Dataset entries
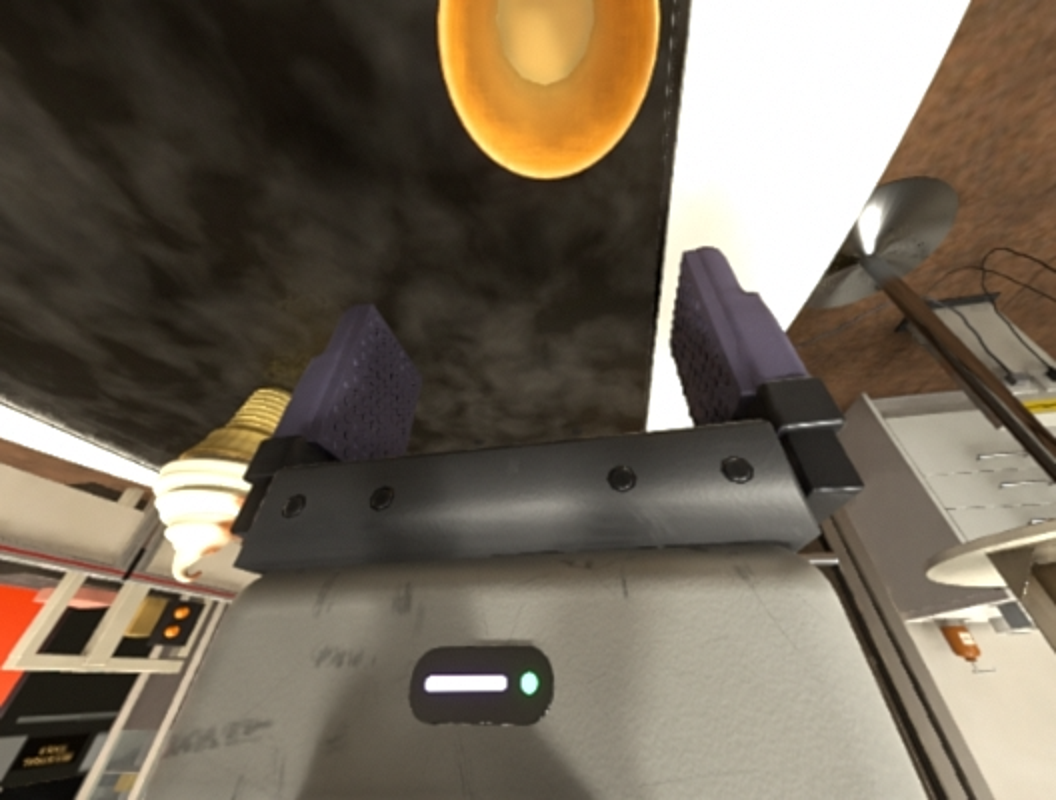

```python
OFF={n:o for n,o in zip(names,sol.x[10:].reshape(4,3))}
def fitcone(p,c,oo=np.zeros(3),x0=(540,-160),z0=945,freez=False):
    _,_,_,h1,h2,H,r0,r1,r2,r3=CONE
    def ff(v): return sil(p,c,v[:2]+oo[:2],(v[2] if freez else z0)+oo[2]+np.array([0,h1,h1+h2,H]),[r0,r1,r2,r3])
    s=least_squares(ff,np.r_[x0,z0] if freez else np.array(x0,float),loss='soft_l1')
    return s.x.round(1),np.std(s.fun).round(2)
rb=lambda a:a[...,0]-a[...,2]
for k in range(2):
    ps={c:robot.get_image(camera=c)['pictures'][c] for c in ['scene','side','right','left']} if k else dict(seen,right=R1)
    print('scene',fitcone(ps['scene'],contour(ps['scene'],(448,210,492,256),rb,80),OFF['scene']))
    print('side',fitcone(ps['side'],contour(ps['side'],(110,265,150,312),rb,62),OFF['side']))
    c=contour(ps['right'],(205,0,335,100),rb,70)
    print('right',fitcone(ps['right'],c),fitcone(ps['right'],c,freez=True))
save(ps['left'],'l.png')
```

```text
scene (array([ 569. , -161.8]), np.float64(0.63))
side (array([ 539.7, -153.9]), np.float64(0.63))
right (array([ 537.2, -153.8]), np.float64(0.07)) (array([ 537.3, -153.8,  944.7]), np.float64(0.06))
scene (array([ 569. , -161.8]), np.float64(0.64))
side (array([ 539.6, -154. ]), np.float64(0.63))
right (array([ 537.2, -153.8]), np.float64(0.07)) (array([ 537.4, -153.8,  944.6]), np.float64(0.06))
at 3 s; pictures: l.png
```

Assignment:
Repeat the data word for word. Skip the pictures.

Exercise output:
```python
OFF={n:o for n,o in zip(names,sol.x[10:].reshape(4,3))}
def fitcone(p,c,oo=np.zeros(3),x0=(540,-160),z0=945,freez=False):
    _,_,_,h1,h2,H,r0,r1,r2,r3=CONE
    def ff(v): return sil(p,c,v[:2]+oo[:2],(v[2] if freez else z0)+oo[2]+np.array([0,h1,h1+h2,H]),[r0,r1,r2,r3])
    s=least_squares(ff,np.r_[x0,z0] if freez else np.array(x0,float),loss='soft_l1')
    return s.x.round(1),np.std(s.fun).round(2)
rb=lambda a:a[...,0]-a[...,2]
for k in range(2):
    ps={c:robot.get_image(camera=c)['pictures'][c] for c in ['scene','side','right','left']} if k else dict(seen,right=R1)
    print('scene',fitcone(ps['scene'],contour(ps['scene'],(448,210,492,256),rb,80),OFF['scene']))
    print('side',fitcone(ps['side'],contour(ps['side'],(110,265,150,312),rb,62),OFF['side']))
    c=contour(ps['right'],(205,0,335,100),rb,70)
    print('right',fitcone(ps['right'],c),fitcone(ps['right'],c,freez=True))
save(ps['left'],'l.png')
```

```text
scene (array([ 569. , -161.8]), np.float64(0.63))
side (array([ 539.7, -153.9]), np.float64(0.63))
right (array([ 537.2, -153.8]), np.float64(0.07)) (array([ 537.3, -153.8,  944.7]), np.float64(0.06))
scene (array([ 569. , -161.8]), np.float64(0.64))
side (array([ 539.6, -154. ]), np.float64(0.63))
right (array([ 537.2, -153.8]), np.float64(0.07)) (array([ 537.4, -153.8,  944.6]), np.float64(0.06))
at 3 s; pictures: l.png
```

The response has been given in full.